Some health care providers and others dealing with health care records may have grown complacent about health privacy and security issues after the initial scramble to become HIPAA-compliant following the implementation of the HIPAA privacy and security rules several years ago.  However, two recent developments in the area of health information privacy should serve notice that it is now more important than ever to be vigilant about the proper use and disclosure of health information. 

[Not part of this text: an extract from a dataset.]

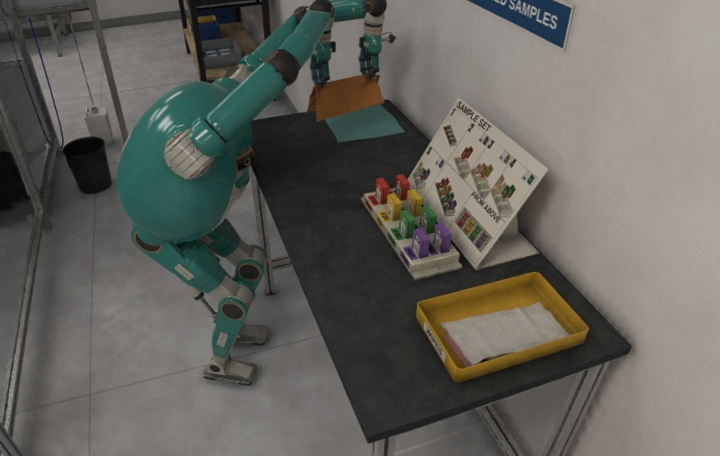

On July 9, 2008, the Supreme Court of Ohio recognized an independent tort for an attorney’s unauthorized disclosure of an opposing party’s medical records obtained through litigation.  In Hageman v. Southwest Gen. Health Ctr., Slip Opinion No. 2008-Ohio-3343, the court considered the question of whether an attorney (representing the wife in a divorce case) may disclose medical information regarding the opposing party (i.e., the husband) where the medical information was lawfully obtained in connection with a divorce case but where the disclosure was made to a prosecuting attorney in connection with a separate but related criminal case against the husband defendant.  The court held that although the husband had waived the confidentiality of the medical records by seeking custody of his daughter in the divorce proceedings, this waiver should be limited only to the divorce case.  Thus, the disclosure of the medical information to the criminal prosecutor outside of the divorce case was improper, and the court recognized the husband’s right to seek damages against the wife’s attorney for such improper disclosure.  The Hageman case extends the earlier holding of the Supreme Court of Ohio in Biddle v. Warren Gen. Hosp., 86 Ohio St.3d. 395 (1999), in which the court recognized both a cause of action by individuals against health care providers for unauthorized disclosure of health information to third parties and a cause of action by individuals against third parties who induce health care providers to wrongfully disclose health information.  Both Biddle and Hageman also show that Ohio law (and, indeed, other applicable state law) must be considered even if in a given situation the HIPAA laws may either be inapplicable or not violated.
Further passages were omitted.